In the tentative deal with General Motors, the union won on many of its goals, including a path to permanent employment for temporary autoworkers, a faster route to top pay for workers hired after 2007 and a flattened pay structure for permanent employees, who would reach $32.32 per hour by the end of the four-year deal.  The biggest obvious loss for the union is the continued closure of the Lordstown Assembly plant in Ohio.

The Lordstown Assembly Plant in Ohio is to remain closed, as will transmission plants in Warren and Baltimore; and a parts distribution center in Fontana, California, will close during the term of the contract.  The union said it negotiated assistance packages for workers at Lordstown, Warren and Baltimore transmission plants, including $75,000 payments for eligible production workers and $85,000 for skilled workers who retire.  There are also buyout options for those not eligible to retire.

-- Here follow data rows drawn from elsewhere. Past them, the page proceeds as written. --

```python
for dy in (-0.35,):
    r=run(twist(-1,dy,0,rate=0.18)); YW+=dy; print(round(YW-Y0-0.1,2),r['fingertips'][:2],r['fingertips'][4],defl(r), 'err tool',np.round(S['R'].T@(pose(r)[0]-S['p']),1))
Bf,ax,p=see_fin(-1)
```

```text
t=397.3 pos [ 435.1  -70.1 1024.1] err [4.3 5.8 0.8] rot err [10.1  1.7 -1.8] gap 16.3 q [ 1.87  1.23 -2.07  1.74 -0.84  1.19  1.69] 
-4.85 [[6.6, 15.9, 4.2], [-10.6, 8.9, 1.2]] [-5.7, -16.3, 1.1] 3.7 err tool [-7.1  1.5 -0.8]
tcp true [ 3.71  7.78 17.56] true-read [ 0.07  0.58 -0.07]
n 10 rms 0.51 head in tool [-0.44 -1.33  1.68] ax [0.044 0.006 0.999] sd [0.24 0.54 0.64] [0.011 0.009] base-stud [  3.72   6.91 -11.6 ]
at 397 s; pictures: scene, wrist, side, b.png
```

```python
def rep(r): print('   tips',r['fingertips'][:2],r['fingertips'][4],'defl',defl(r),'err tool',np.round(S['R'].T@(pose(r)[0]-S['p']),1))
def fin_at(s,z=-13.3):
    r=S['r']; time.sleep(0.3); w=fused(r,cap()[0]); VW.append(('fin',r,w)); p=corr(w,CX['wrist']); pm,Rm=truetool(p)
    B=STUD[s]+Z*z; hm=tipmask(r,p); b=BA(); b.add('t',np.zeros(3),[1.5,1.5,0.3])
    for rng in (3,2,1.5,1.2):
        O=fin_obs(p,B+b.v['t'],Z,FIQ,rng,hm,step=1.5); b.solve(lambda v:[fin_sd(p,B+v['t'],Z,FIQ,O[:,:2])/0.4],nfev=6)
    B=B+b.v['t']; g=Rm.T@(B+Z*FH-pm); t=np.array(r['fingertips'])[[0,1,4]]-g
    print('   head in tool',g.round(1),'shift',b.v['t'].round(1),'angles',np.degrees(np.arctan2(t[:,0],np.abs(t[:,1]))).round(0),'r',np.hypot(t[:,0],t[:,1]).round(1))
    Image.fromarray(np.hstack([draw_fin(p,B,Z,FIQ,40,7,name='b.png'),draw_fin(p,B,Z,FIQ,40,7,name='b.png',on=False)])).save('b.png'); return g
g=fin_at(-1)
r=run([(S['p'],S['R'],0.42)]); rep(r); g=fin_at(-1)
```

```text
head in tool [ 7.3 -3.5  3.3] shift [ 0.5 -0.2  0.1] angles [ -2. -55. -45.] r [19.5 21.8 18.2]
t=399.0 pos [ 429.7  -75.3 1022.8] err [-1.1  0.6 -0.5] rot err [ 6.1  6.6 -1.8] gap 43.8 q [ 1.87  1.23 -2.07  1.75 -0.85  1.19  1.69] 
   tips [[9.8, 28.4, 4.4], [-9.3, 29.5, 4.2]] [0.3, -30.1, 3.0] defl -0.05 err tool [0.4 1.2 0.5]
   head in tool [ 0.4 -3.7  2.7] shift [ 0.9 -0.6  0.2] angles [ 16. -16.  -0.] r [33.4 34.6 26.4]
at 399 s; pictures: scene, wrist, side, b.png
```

Some other features of the deal include UAW-represented GM workers will get a bonus of $11,000 upon ratification of the deal and temporary workers will get $4,500.  GM will invest $7.7 billion in U.S. facilities to create or retain 9,000 jobs.  There will be wage increases of 3% in the second and fourth year of the contract, with 4% lump sum payments in the first and third years.  Temporary workers, who have been paid $15-$19 an hour with inferior benefits to permanent autoworkers, get a path to a permanent role starting next year. Part-time workers get a path to regular status starting in 2021. These workers also get improved paid and unpaid time off.  By September 2023, all permanent manufacturing employees will be at $32.32 per hour.

The tentative deal is far from perfect and the UAW is trying to persuade union workers to accept the deal.  Experts said General Motors has lost more than $1 billion in profits, while line workers have lost nearly $750 million in income. With the state of Michigan are losing tax dollars, there’s a growing sentiment that something has to change soon and many hope this deal will finally end the strike.